At my request they sent a letter to all staff that included my name and preferred pronouns and explicitly stated I’d be treated the same as all female employees, including use of the women’s restroom. While they haven’t been perfect, we’ve treated each snag as a chance to learn and make the road easier for the next person who transitions in this company.
I’m not well-known by any means, but my job puts me in the public eye to an extent. The process of navigating the transition online seemed daunting, but Amy just took care of basically everything for me. This allowed me to focus on getting myself ready and navigating the circus that is documentation for trans folks.
Utah lacks a formal process for changing your gender marker, but—and I am honestly thankful for this every single day—I was born in the great state of Hawaii where you just need one signed, notarized form from yourself and one from your doctor to change your birth certificate. Still, out of fear of conflicting jurisdictions we hired a lawyer to get me through the process here in Utah.
I remember talking to my boyfriend about the expense, around $2,000 in total for the court and attorney fees, and wondering if we should just change it with Hawaii and try to boldface through Utah’s lack of a process. But we decided it wasn’t worth the risk of spending five years and several million dollars as the textbook plaintiff in a landmark case.
Geography can be a major factor in a trans person’s happiness, and, again, I am lucky to live in Utah’s Third District—where a judge held my hearing in chambers and reassured me as I sobbed through the process. Folks in other parts of Utah face a coin flip in judge selection, or just can’t get congruity in their documents at all because judges won’t sign the order.
But even with a judge’s order, nobody cares until you can show them your new photo ID. Fortunately Hawaii came through and got me my new birth certificate in just a handful of weeks and I was off to the Utah Driver’s License Division.
While Utah lacks a system for your birth certificate, the Driver’s License Division has trans folks’ backs. The process was simple. The clerk cried with me. Her supervisor called me brave and told me how much his family loves their trans in-law.
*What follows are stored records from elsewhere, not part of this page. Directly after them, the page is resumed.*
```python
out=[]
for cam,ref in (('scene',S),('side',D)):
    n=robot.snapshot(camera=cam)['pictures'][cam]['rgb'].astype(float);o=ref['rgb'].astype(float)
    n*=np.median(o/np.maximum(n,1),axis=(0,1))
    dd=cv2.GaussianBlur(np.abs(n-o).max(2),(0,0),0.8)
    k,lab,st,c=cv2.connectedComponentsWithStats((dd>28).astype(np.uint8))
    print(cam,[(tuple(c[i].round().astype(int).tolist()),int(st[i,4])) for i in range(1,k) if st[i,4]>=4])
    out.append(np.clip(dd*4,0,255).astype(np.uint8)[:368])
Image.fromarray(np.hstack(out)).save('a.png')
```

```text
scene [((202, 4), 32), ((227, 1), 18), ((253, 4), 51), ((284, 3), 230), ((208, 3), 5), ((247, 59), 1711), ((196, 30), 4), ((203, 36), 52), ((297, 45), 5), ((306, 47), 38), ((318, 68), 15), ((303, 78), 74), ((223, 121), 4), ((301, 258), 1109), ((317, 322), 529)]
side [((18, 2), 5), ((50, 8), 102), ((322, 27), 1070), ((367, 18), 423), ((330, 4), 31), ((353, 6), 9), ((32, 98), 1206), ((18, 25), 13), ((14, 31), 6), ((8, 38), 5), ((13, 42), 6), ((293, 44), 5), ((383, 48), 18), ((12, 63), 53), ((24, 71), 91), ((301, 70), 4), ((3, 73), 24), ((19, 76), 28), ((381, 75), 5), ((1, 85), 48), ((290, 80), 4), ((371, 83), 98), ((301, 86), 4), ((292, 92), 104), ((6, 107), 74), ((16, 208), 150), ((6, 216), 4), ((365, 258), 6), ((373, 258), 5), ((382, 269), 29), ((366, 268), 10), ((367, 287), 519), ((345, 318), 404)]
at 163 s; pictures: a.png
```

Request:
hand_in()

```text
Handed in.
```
The day my license came in the mail was one of the best in my life. Before, I had to out myself anytime I flew, anytime I ordered a drink, or anytime I handed someone my credit card. In so many ways that piece of plastic and the little “F” on it is my right to exist in public. To use the bathroom at a movie theater knowing I’m not going to get arrested for it and booked into a men’s ward in jail if a bigot decides to give me a bad time.
It was incredible to have a workplace serve as my refuge during this process, which is still unfolding. There are a lot of hoops to jump through and so many places to make the change—and it can be draining to be constantly explaining yourself to people. If I had to be doing the same thing at work, it would overwhelm me.
The last year has in some ways been the most chaotic and challenging of my life. Doing puberty 2.0 in my early 30s is quite an experience. But my life has never been better and I’ve never been happier despite the roadblocks we’ve put in trans folks’ way.
I connect with people so much more deeply, thoroughly and authentically. My friendships have never been stronger or my social circle wider.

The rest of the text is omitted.